O PERU DE NATAL

2 mar 2015

PeruRecheado

Natal é tempo de encontro, de partilha, de união, de amor e de confraternização. As famílias, todas, independentemente de classe social, fazem questão de passar essa data juntos. Faz parte dessa tradição a ceia de natal. Para os que têm uma condição mais favorável, é também sinônimo de mesa farta, uma linda árvore e muitos presentes a serem trocados.

Devemos destacar que a vida é muito generosa conosco, humanos, uma vez que temos chance de termos duas famílias, de igual importância: a natural, formada pelos pais, tios, avós, primos, sobrinhos, entre outros mais; e a segunda, formada pelos amigos verdadeiros, companheiros de longas datas, com os quais podemos contar sempre.

Em sendo assim, quando nossa primeira família não pode estar conosco no natal, para festejarmos juntos o nascimento do Menino Jesus, orando em agradecimento por tudo que ele nos tem proporcionado, nos reunimos com a segunda família, os amigos, e nos confraternizamos com a mesma alegria e com o mesmo espírito do natal, numa linda ceia, organizada com carinho e cuidado.

Como é do conhecimento de todos, nessa ceia há todos os tipos de guloseimas: arroz de forno, à grega, saladas de todos os tipos, farofa, tortas salgadas e doces, lombo, salpicão, queijos variados, rabanada, sobremesas variadas, chocolates, entre outros.

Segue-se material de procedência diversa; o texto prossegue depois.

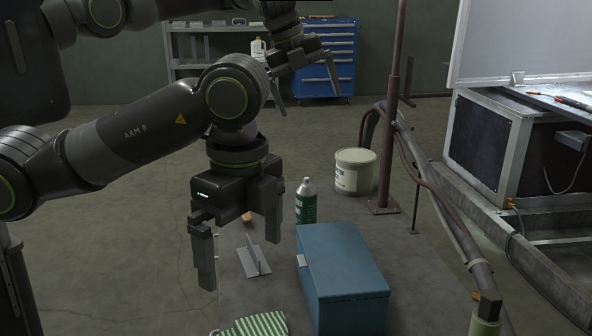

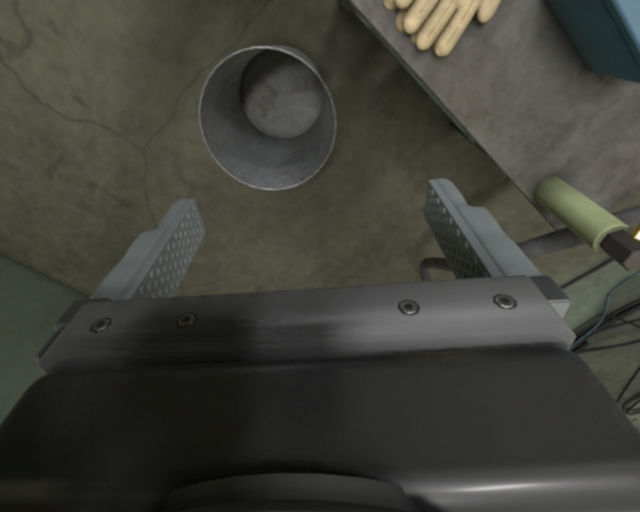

Contudo, o prato mais famoso da noite é o peru, que na nossa família tem um fornecedor certo há anos.

Este ano, o peru veio pelas mãos do nosso fornecedor, mais chique do que nunca: numa peça de baixela de inox da melhor qualidade, com uma luxuosa tampa, que só nos permitia ver algumas pontas das folhas verdes sobre as quais estava o peru. Quem recebeu a preciosa encomenda foi nosso jovem advogado, de sangue puro e olhos azuis, e sua irmã, pois estavam bem próximos à porta.

Como já nos alertou um velho ditado, que curiosidade matou um gato, não é que o jovem advogado levantou a tampa, e admirado observava o peru. Sua irmã vendo o trejeito da cabeça e a expressão do irmão, aproximou-se e também mirou atentamente a ave. Uma terceira pessoa, uma velha amiga, sem ser notada, coloca a cabeça entre os dois, e depois de alguns minutos solta: “ Oxe, esse peru tá parecendo mais é um sapo!”. Os três riem, recolocam a tampa e saem ao encontro dos demais.

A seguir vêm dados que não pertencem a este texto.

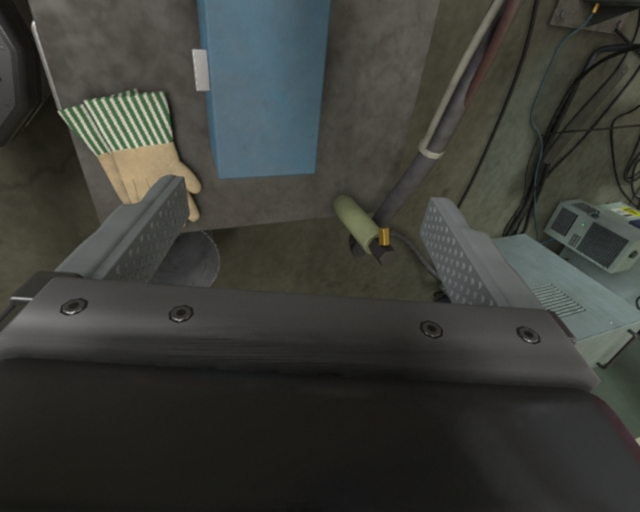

Na hora da ceia, porém alguém fala: “esse peru tá faltando um quarto!”. A confusão foi instalada. Era um fala daqui, fala dali. O fornecedor levantou-se e falou, com a nota da compra na mão:

_ olha aqui, custou-me sessenta reais. Um peru completo e grande!

O dono da casa, então gritou:

_ já vi muito bicho aleijado; jumento, vaga, carneiro, cachorro, bode, mas Peru de Natal foi o primeiro.

O fornecedor, zangado, reclamava. E a velha amiga, calda, pensava:

_ Bem que meu pai me ensinava que em boca fechada não entra mosca!